Within the early 2000s, Olumide Balogun was writing code on paper as a third-year pupil at Obafemi Awolowo College in Osun State, Nigeria. He was taught Fortran 70, a coding language the remainder of the world had lengthy moved previous. It wasn’t till he bought his elder sister’s laptop computer in his fourth 12 months {that a} world of prospects opened as much as him.
“It was a laptop computer that wanted 10 hours to cost for 2 hours of uptime, however these have been very cherished hours,” he advised journalists at Google’s Lagos workplace on Tuesday. Right now, Balogun is Google’s director for West Africa, a good distance from the scholar copying syntax right into a pocket book, and he’s decided that the following wave of Nigerian tech expertise won’t be held again by outdated information in an age the place synthetic intelligence (AI) is redrawing each boundary.
It’s a part of why Google, by means of its philanthropic arm Google.org, is committing ₦3 billion ($2.08 million) to 5 Nigerian organisations to speed up superior AI skilling, push innovation, and strengthen digital security over the following three years.
This initiative takes a distinct route from Google’s ordinary coaching programme, corresponding to its 2023 expertise dash programme that skilled 20,991 contributors, together with 5,217 ladies in AI & tech. Quite than working programmes outdoors formal schooling, the corporate is now going immediately into Nigeria’s greater establishments, concentrating on the individuals who form information: lecturers and their educating assistants.
In its draft Nationwide AI Technique, the Nigerian authorities mentioned it desires to scale back unemployment by 5 proportion factors by equipping no less than 70% of Nigeria’s younger workforce (aged 16-35) with AI expertise and information.
In 2024, GSMA, the worldwide physique for telcos, reported that the majority Nigerian universities couldn’t rent professors with actual AI experience, worsening a expertise hole in a subject projected so as to add $2.9 trillion to Africa’s GDP by 2030.
“In Kenya and Nigeria, the shortage of professors with strong AI experience and {qualifications} seems to be a major problem.
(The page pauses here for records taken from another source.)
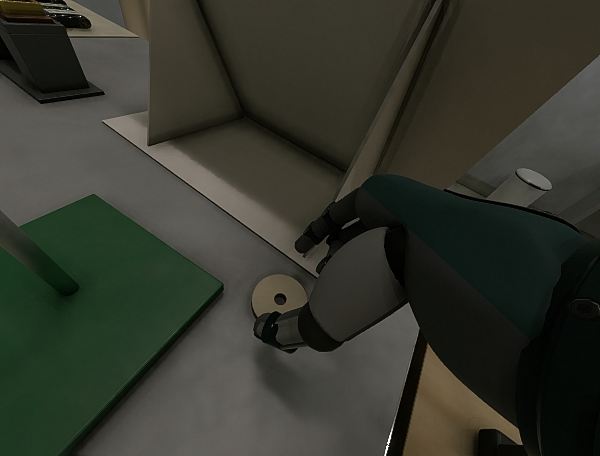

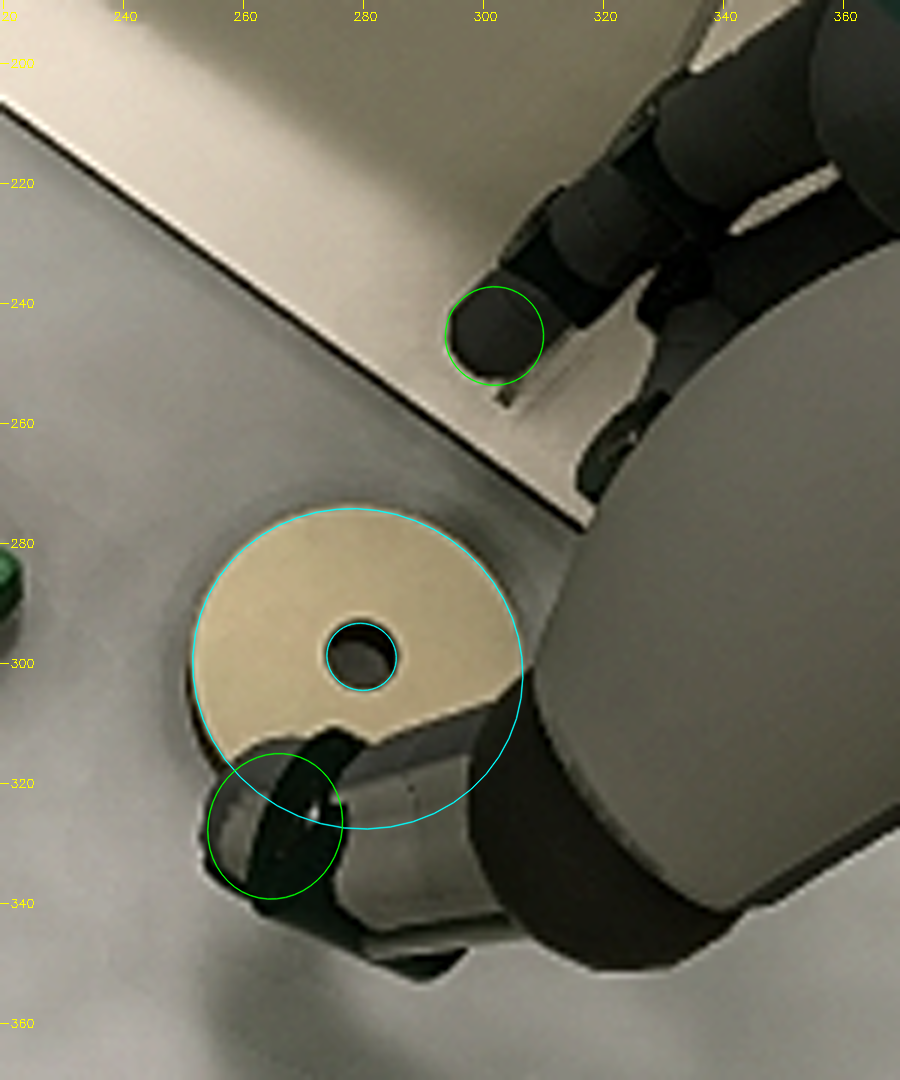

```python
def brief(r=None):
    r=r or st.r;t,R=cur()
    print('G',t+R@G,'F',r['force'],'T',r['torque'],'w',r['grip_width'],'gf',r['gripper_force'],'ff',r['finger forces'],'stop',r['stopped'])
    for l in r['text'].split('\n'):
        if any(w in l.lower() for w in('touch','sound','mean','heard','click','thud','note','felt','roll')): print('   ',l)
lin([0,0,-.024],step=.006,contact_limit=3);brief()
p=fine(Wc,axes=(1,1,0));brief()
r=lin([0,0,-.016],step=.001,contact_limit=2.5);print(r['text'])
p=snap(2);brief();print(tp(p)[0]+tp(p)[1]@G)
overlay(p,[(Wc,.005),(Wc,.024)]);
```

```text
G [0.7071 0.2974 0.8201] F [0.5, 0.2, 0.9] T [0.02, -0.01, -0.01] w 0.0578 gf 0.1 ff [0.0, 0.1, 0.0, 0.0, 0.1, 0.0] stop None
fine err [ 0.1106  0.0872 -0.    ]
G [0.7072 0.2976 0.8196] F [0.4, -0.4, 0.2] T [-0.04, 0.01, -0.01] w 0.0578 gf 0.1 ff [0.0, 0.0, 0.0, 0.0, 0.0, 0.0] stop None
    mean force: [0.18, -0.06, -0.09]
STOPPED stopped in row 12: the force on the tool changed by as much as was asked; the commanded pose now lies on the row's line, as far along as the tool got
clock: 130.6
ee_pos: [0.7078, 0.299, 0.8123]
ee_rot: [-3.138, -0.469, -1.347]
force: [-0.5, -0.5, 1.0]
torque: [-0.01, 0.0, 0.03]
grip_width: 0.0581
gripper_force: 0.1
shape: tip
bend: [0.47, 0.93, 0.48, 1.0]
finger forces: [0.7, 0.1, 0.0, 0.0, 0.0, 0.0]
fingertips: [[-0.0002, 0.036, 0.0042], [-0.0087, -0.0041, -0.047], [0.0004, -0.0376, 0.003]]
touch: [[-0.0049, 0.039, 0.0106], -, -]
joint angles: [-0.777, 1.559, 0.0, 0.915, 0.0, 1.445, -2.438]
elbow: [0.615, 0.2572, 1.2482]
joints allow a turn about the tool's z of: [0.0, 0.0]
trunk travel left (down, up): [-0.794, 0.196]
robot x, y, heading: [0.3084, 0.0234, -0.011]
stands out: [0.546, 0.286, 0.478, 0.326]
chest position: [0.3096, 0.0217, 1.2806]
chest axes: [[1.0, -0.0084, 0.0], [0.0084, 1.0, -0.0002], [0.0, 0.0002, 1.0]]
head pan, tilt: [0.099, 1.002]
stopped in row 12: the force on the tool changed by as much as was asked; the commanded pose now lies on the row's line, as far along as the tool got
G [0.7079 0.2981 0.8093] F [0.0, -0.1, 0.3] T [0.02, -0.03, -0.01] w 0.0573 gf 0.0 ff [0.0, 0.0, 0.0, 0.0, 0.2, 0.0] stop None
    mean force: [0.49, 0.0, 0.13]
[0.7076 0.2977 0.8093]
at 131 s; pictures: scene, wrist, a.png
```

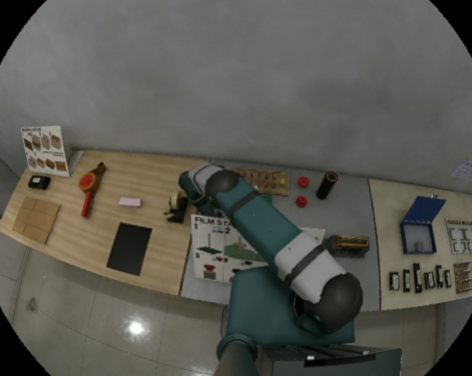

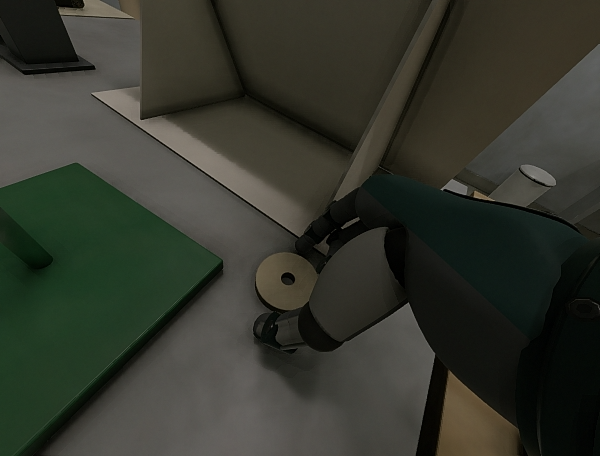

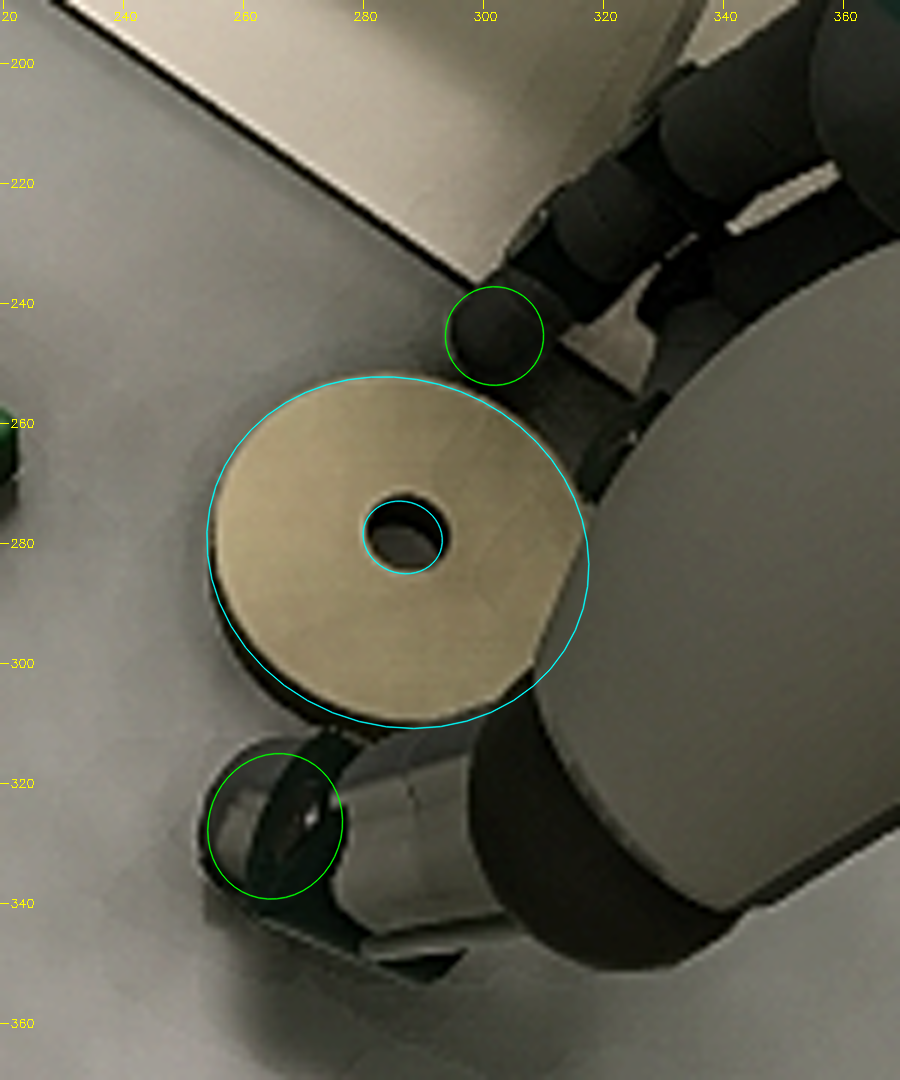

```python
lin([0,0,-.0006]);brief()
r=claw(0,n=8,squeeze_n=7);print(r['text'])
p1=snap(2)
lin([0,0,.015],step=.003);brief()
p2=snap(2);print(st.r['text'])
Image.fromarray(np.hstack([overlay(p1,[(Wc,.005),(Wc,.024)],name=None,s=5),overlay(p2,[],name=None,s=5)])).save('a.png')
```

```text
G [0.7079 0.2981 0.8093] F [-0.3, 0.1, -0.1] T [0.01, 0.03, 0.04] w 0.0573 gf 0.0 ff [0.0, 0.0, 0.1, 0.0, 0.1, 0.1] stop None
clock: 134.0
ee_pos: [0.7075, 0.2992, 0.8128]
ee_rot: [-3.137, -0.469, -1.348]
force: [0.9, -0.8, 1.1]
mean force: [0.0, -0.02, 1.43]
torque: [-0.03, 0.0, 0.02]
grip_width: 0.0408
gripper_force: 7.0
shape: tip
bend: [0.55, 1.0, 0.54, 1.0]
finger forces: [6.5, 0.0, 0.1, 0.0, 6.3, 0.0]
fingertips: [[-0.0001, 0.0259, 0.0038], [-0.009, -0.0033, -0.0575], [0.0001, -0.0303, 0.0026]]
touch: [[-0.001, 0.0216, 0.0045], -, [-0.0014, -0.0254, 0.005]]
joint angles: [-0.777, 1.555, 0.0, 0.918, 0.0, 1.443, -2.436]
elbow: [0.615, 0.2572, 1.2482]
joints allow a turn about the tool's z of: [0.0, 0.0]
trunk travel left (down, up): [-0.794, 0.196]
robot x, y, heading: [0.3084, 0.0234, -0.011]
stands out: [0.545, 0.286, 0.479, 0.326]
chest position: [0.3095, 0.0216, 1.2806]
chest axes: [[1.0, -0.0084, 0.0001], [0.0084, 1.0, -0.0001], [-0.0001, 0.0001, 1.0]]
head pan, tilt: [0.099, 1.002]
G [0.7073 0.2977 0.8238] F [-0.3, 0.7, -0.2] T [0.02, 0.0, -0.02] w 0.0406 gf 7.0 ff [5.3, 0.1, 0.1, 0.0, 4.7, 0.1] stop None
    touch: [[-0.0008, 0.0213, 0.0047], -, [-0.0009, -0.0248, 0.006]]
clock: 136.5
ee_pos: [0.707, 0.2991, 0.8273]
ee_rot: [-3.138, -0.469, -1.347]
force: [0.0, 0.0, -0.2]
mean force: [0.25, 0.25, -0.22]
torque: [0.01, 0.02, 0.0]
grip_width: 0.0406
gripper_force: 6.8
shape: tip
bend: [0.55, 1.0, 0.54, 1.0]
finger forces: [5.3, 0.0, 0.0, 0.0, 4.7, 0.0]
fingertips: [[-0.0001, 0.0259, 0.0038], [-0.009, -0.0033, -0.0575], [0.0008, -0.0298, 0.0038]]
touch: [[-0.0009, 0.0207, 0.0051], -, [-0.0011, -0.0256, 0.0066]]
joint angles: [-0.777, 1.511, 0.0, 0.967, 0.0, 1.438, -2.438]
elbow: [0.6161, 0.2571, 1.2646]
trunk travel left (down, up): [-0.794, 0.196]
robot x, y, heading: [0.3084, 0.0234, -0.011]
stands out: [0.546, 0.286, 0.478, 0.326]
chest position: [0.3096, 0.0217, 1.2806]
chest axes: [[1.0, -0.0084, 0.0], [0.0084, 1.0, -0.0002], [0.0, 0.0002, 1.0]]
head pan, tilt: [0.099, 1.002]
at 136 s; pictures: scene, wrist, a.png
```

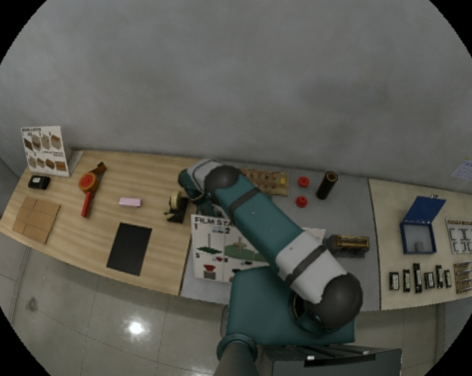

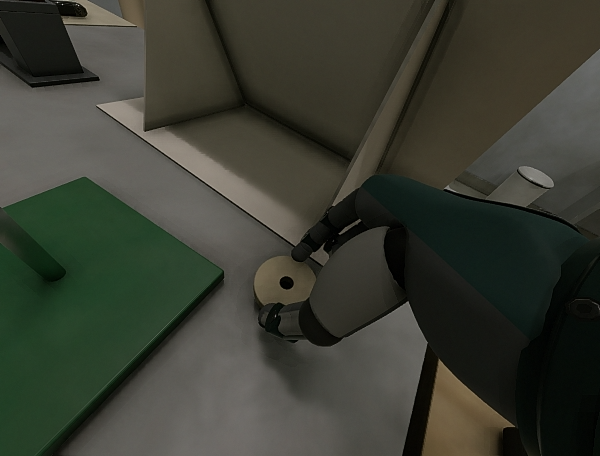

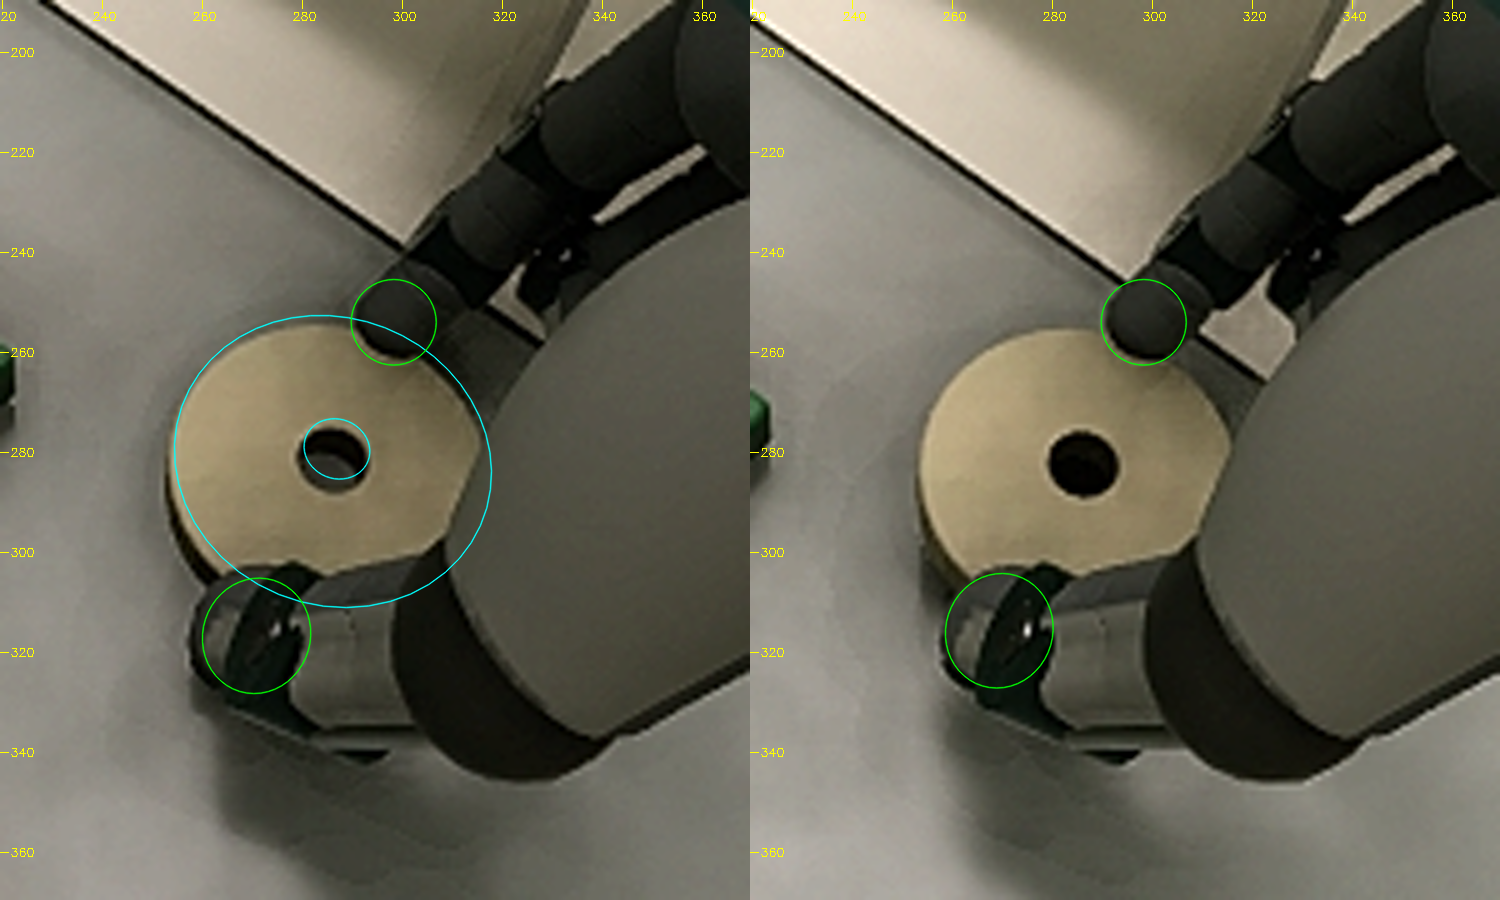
Tutorial establishments usually lack the monetary sources to recruit them, impacting the standard of programs provided,” GSMA mentioned.
Balogun says Google’s funding is supposed to shut this hole.
“For essentially the most half, we have now been doing quite a lot of skilling initiatives outdoors of structured schooling environments. And we proceed to try this,” he mentioned. “With this new grant and funding, we’re very centered on shifting into structured environments to drive the deep studying and curriculum evolution that’s required there. So it isn’t a alternative. It’s an evolution of the skilling investments that we have now made through the years.”
To tug this off, the funding will likely be unfold throughout 5 non-governmental organisations: FATE Basis, in collaboration with the African Institute for Mathematical Sciences (AIMS), will embed a sophisticated AI curriculum immediately into universities.
The African Expertise Discussion board (ATF) will run an innovation problem to assist builders transfer from studying to constructing real-world merchandise. Junior Achievement (JA) Africa will scale its web curriculum for younger individuals, and CyberSafe Basis will strengthen cybersecurity capability for public establishments.
In keeping with Adenike Adeyemi, govt director at FATE Basis, curriculum reform and institutional capability are central to unlocking Nigeria’s financial potential. To attain this, FATE and AIMS are collaborating with the College Faculty London to adapt the Google DeepMind Analysis Basis curriculum to be used in Nigerian universities and polytechnics.
“As soon as the curriculum is prepared, the following stage is to offer the lecturers and their educating assistants the information and the capability, not simply to know, however to have the ability to educate it,” she mentioned.
As a result of lecturers are pivotal to this transformation, the train-the-trainer programme led by AIMS will likely be rigorous. Contributors will bear deep coaching, educate again the content material, and full a capstone analysis challenge tied to their course, establishment, and native context. Solely lecturers in STEM fields qualify.
The challenge goals to assist no less than 10 greater establishments, practice 50 lecturers, 50 educating assistants, and attain over 11,000 college students in two to a few years. Chosen universities will even obtain small grants.
“That is how it will likely be cascaded,” Adeyemi defined. “Curriculum growth, capsule analysis on the finish, wrap-around assist, together with mentoring, funding, technical help for the establishments which can be chosen, and likewise to the lecturers and their educating assistants, after which the scholars who’re then skilled.”
Chosen universities should present seriousness and have a base infrastructure to assist the challenge.
In 2024, Google gave ₦2.8 billion ($1.94 million) to Information Science Nigeria to assist the federal government’s AI-driven schooling push, concentrating on 25,000 academics who would practice 125,000 secondary faculty college students.
With a median age of 18, Nigeria is putting its bets the place it issues most: its younger individuals. And because the international AI race accelerates, the race to improve Nigeria’s information base, from outdated to frontier studying, has begun.